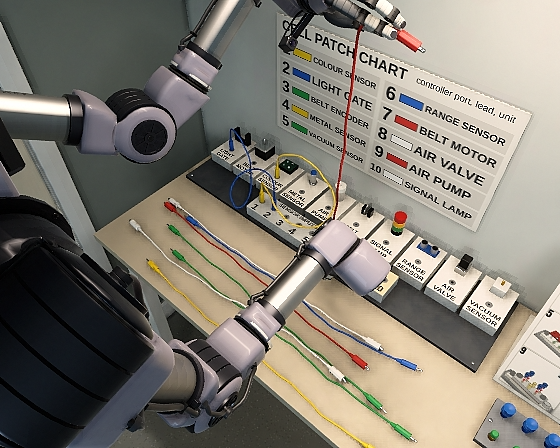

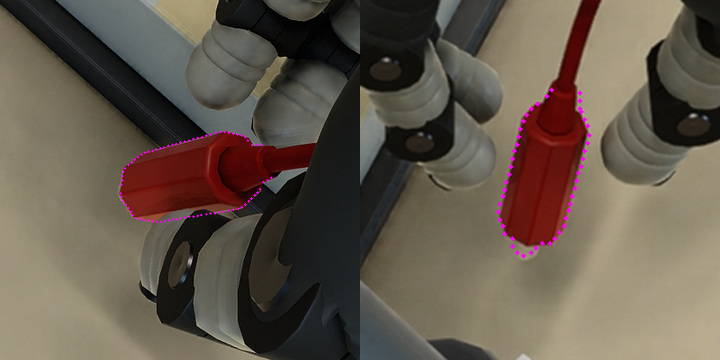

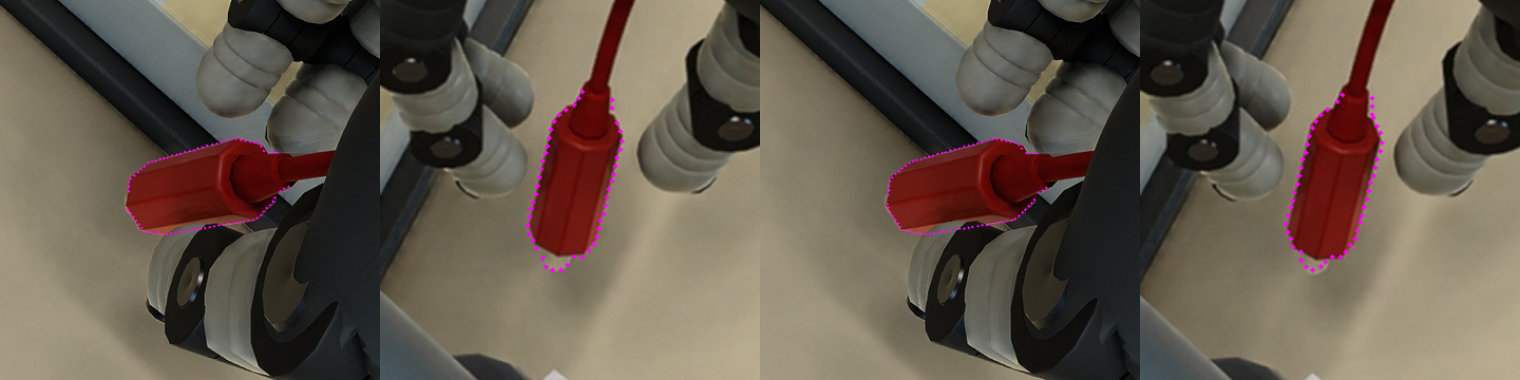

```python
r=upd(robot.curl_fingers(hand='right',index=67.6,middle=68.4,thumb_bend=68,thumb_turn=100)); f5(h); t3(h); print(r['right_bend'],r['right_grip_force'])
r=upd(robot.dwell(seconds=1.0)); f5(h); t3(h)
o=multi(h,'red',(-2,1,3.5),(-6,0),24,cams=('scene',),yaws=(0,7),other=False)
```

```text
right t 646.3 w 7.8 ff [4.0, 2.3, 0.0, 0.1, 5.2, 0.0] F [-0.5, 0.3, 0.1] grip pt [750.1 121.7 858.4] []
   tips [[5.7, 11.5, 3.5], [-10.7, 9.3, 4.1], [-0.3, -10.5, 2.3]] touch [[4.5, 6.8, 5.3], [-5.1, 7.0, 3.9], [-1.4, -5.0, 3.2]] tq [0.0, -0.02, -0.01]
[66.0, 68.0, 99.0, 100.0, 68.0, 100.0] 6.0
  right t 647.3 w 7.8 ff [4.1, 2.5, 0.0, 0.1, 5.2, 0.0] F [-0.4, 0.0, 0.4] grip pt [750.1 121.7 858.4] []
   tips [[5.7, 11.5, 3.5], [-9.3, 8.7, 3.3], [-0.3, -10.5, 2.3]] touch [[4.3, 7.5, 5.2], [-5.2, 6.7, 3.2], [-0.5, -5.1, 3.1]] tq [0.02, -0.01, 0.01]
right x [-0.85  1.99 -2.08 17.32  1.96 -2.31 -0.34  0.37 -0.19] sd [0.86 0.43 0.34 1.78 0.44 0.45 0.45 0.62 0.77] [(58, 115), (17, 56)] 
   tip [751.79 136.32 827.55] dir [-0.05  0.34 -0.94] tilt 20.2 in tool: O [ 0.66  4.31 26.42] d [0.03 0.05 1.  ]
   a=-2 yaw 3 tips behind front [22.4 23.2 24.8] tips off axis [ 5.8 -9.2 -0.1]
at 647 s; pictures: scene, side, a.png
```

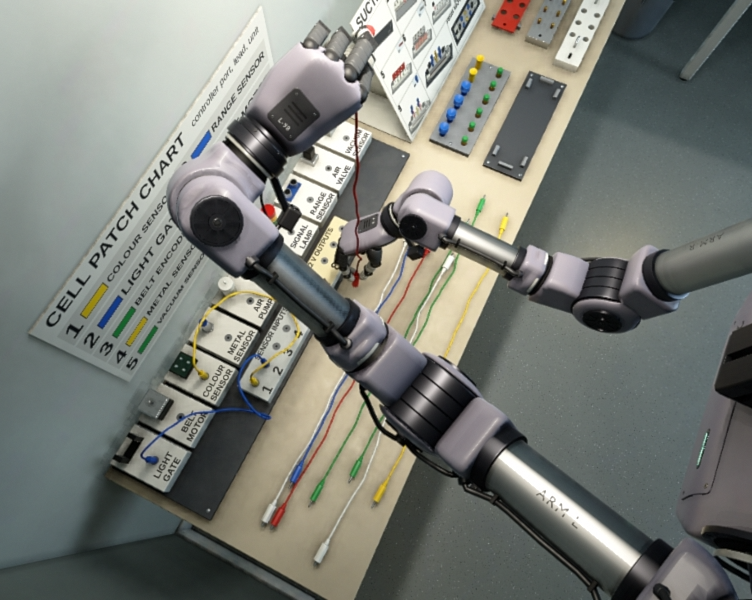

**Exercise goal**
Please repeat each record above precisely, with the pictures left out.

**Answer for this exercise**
```python
r=upd(robot.curl_fingers(hand='right',index=67.6,middle=68.4,thumb_bend=68,thumb_turn=100)); f5(h); t3(h); print(r['right_bend'],r['right_grip_force'])
r=upd(robot.dwell(seconds=1.0)); f5(h); t3(h)
o=multi(h,'red',(-2,1,3.5),(-6,0),24,cams=('scene',),yaws=(0,7),other=False)
```

```text
right t 646.3 w 7.8 ff [4.0, 2.3, 0.0, 0.1, 5.2, 0.0] F [-0.5, 0.3, 0.1] grip pt [750.1 121.7 858.4] []
   tips [[5.7, 11.5, 3.5], [-10.7, 9.3, 4.1], [-0.3, -10.5, 2.3]] touch [[4.5, 6.8, 5.3], [-5.1, 7.0, 3.9], [-1.4, -5.0, 3.2]] tq [0.0, -0.02, -0.01]
[66.0, 68.0, 99.0, 100.0, 68.0, 100.0] 6.0
  right t 647.3 w 7.8 ff [4.1, 2.5, 0.0, 0.1, 5.2, 0.0] F [-0.4, 0.0, 0.4] grip pt [750.1 121.7 858.4] []
   tips [[5.7, 11.5, 3.5], [-9.3, 8.7, 3.3], [-0.3, -10.5, 2.3]] touch [[4.3, 7.5, 5.2], [-5.2, 6.7, 3.2], [-0.5, -5.1, 3.1]] tq [0.02, -0.01, 0.01]
right x [-0.85  1.99 -2.08 17.32  1.96 -2.31 -0.34  0.37 -0.19] sd [0.86 0.43 0.34 1.78 0.44 0.45 0.45 0.62 0.77] [(58, 115), (17, 56)] 
   tip [751.79 136.32 827.55] dir [-0.05  0.34 -0.94] tilt 20.2 in tool: O [ 0.66  4.31 26.42] d [0.03 0.05 1.  ]
   a=-2 yaw 3 tips behind front [22.4 23.2 24.8] tips off axis [ 5.8 -9.2 -0.1]
at 647 s; pictures: scene, side, a.png
```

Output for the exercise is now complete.